Angold had only military needs in mind until he received a terrible phone call: His brother had broken his back. “I flew to Virginia Beach, where he was in the hospital, and said, ‘We’re going to make exoskeletons to help people walk again,’” he recalls. His brother eventually made a full recovery, and Angold returned to martial applications. But at conferences, the team kept running into doctors interested in a therapeutic exoskeleton.

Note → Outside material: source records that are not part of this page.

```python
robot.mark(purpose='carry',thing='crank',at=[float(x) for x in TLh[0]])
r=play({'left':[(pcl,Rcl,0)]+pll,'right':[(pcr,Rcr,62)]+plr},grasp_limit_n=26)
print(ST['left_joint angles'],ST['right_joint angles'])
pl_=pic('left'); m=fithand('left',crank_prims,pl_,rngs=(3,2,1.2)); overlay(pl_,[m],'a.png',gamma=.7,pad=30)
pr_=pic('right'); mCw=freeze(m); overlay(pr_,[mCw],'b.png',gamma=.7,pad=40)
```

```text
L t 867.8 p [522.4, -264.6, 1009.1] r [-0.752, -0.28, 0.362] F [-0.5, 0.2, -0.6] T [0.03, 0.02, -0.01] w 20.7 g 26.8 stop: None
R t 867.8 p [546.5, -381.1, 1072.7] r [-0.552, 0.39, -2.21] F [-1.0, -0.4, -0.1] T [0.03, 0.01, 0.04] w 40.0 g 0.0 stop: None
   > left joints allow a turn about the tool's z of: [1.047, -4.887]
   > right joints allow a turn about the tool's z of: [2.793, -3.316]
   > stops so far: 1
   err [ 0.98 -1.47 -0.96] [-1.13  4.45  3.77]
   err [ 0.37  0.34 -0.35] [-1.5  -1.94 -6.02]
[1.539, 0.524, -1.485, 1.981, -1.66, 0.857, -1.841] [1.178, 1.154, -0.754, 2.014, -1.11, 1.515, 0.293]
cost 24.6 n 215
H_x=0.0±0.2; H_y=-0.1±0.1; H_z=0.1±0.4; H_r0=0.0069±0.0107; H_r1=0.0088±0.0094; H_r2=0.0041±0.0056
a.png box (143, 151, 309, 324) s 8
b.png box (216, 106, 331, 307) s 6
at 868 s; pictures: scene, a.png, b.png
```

Recognizing opportunities in two disparate markets, in 2005, Kazerooni, Harding, and Angold formed Ekso Bionics (then called Berkeley Bionics). CEO Bruce Borup came aboard three years later, fresh from a stint with CFC, Inc. magazine’s fastest-growing U.S. defense contractor of 2007. He promptly cut a licensing deal with Lockheed Martin, which would refine, manufacture, and market the olive-drab Human Universal Load Carrier, or HULC, giving Berkeley Bionics a royalty on sales.
Borup’s knowledge of the defense market was indispensable to securing the deal, but he departed soon afterward. To attack the medical market, the company needed a different kind of CEO. It needed Eythor Bender.